The motivation behind the formulation of AC involving choice functions is the following: If we have a well defined collection $C$ of non-empty sets there is a way of picking out exactly one member of $C$ such that the resulting collection is a set. Russell's example about socks is just a nice way to spell this out.

The same idea underlies the version of AC that refers to products: Given a non-empty family of non-empty sets there exists a function that sends every index $i$ to exactly one member of the set indexed by $i$. This function picks out a member of each non-empty set from the family such that the resulting collection is a set.

That both versions of AC are equivalent is immediate in the context of ZF: Assume the choice function formulation and consider the Product $\Pi _{i \in I} X_i$ for some familiy $(X_i)_{i \in I}$ with $I \not = \emptyset$ and $X_i \not = \emptyset$. Let $g$ be a choice function for the set of the $X_i$ and define $f$ by $f(i) = g(X_i)$, for every $i \in I$. Then $f \in \Pi _{i \in I} X_i$. Conversely, assume the product version of AC and consider some non-empty set $X$ of non-empty sets.
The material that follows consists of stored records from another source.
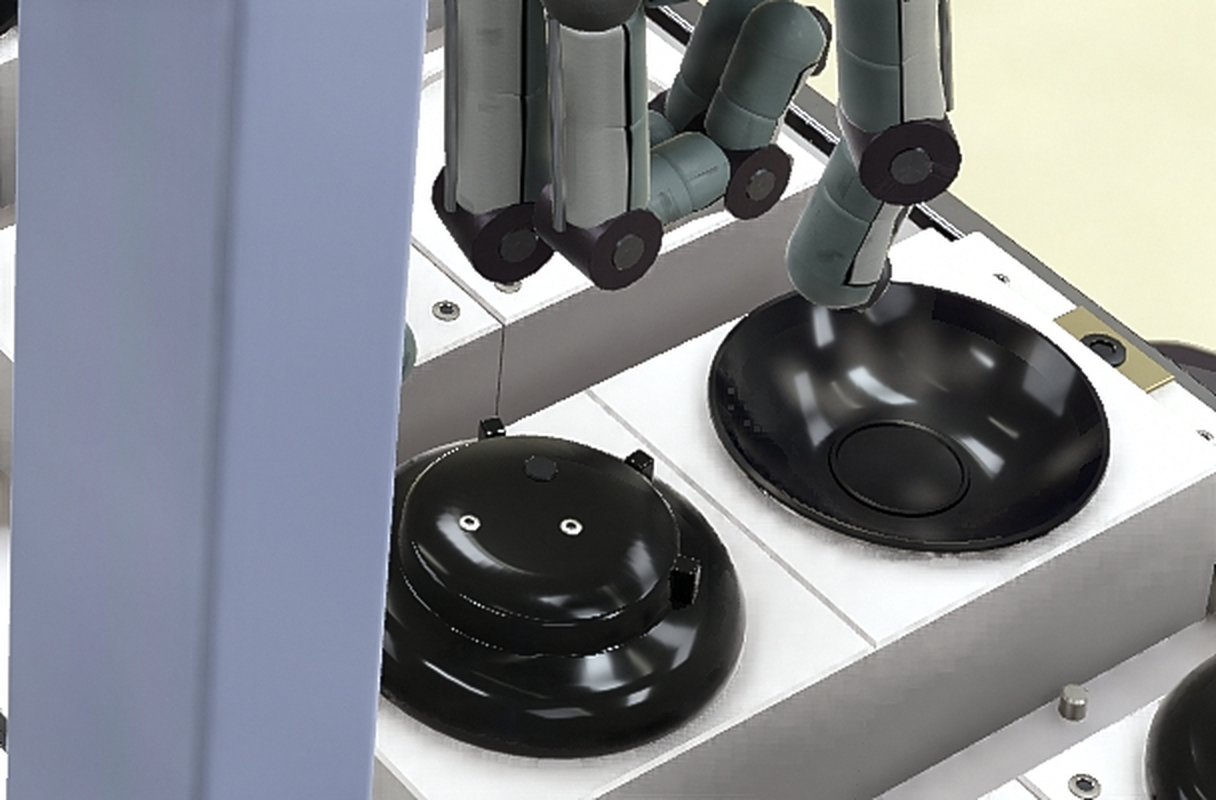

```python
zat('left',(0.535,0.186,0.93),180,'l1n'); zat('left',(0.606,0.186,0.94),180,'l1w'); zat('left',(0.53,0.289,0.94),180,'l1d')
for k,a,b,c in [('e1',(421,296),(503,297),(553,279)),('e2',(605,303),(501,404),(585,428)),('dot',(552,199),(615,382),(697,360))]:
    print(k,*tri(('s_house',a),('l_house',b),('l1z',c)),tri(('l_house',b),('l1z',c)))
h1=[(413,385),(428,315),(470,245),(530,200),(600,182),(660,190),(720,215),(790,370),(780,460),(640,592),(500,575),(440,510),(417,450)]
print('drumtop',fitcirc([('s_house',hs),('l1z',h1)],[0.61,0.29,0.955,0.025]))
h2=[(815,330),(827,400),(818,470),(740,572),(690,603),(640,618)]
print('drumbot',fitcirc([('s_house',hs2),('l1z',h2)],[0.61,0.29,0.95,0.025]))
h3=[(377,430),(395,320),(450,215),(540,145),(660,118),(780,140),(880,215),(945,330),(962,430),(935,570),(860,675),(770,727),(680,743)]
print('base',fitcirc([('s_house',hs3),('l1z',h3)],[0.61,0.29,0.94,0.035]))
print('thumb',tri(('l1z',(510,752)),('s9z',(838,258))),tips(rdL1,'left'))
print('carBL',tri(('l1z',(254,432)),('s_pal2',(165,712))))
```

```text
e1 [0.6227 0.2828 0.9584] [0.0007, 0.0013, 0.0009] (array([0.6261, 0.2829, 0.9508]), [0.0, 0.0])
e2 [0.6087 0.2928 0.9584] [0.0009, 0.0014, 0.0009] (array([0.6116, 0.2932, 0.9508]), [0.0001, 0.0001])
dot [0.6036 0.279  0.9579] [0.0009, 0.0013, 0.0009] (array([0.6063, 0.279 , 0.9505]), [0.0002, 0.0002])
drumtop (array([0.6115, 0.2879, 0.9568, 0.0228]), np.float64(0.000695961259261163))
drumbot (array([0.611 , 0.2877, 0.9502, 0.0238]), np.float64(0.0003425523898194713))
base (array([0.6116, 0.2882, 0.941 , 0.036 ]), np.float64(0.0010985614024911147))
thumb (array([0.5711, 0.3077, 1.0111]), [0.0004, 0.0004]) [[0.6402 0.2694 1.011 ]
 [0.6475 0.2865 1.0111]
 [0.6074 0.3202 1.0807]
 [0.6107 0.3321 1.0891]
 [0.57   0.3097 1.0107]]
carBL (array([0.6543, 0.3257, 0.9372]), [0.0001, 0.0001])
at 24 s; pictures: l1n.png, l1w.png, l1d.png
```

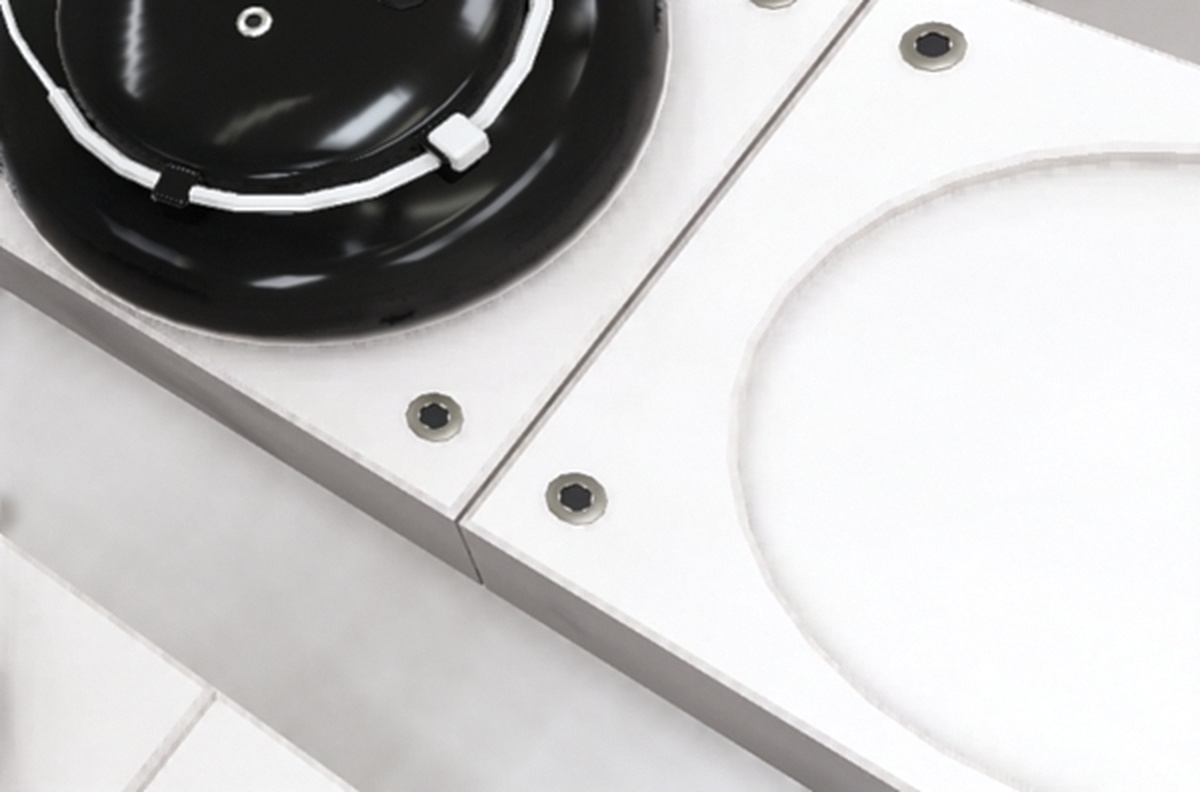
If we let $I = X$, the identity map on $I$ is a non-empty familiy of non empty sets $(X_i)_{i \in I}$. So, there is some $f \in \Pi _{i \in I} X_i$, which is a choice function for $X$.

Answer 3

I'm not sure about the "sock and shoe" metaphor, but here's a simple way to think about things.
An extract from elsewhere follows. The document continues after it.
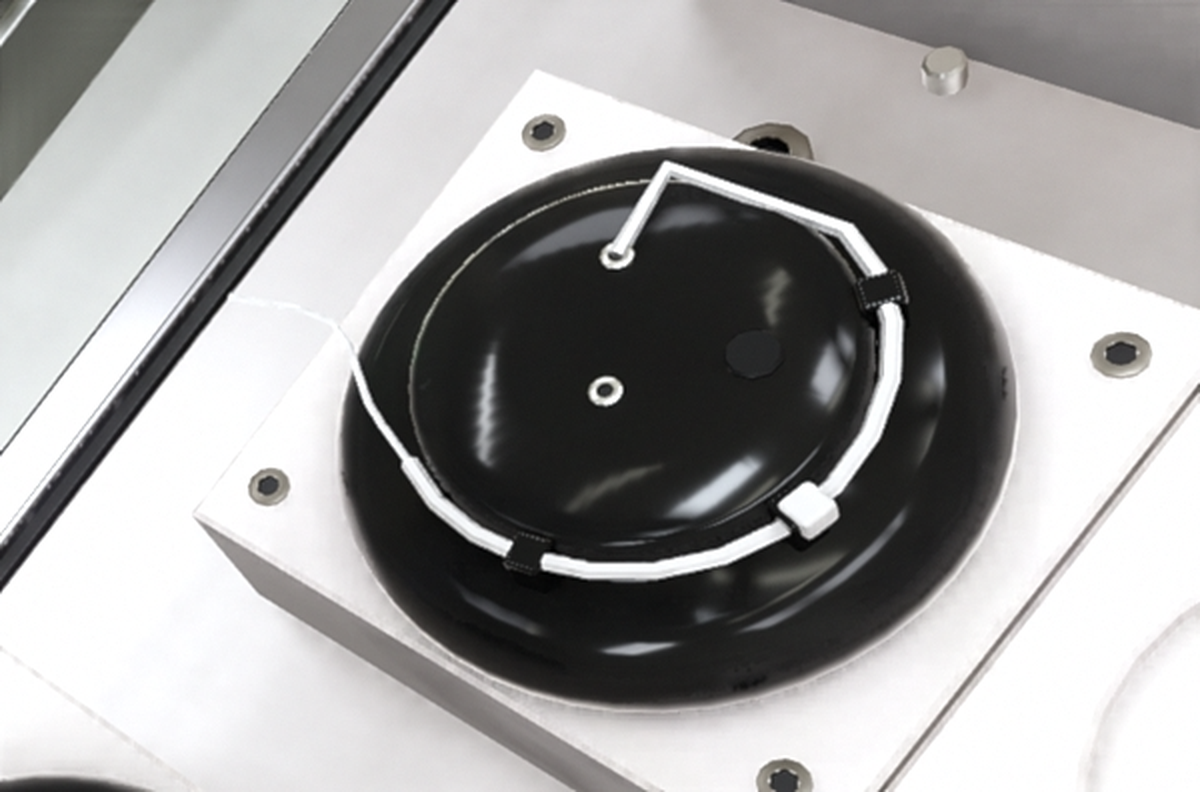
Let $X_1$ and $X_2$ be nonempty sets. Elements of $X_1 \times X_2$ are of the form $(x_1, x_2)$, with $x_1 \in X_1$ and $x_2 \in X_2$. In other words, an element of $X_1 \times X_2$ amounts to choosing an element for each factor set $X_1$ and $X_2$. That is, each element of $X_1 \times X_2$ is a choice function. Well, if you have a large collection of nonempty sets $X_i$ indexed over a set $I$, an element of $\Pi_{i \in I}X_i$ is a choice function, so the existence of a choice function is equivalent to this product being non-empty.

Answer 4

The direct sum in your example is a formal one. It's equivalent to a set of sets here. To pick an element of a direct sum is the choice function of your wording as a set of sets.

Hewitt/Stromberg, Real and Abstract Analysis, GTM 25 gave an equivalence proof for: $$ \text{AC }\Leftrightarrow\text{ Tuckey's Lemma }\Leftrightarrow \text{ Hausdorff maximality principle }\Leftrightarrow \text{ Zorn's Lemma }\Leftrightarrow\text{ well-ordering theorem}$$ in case you are interested in more perspectives.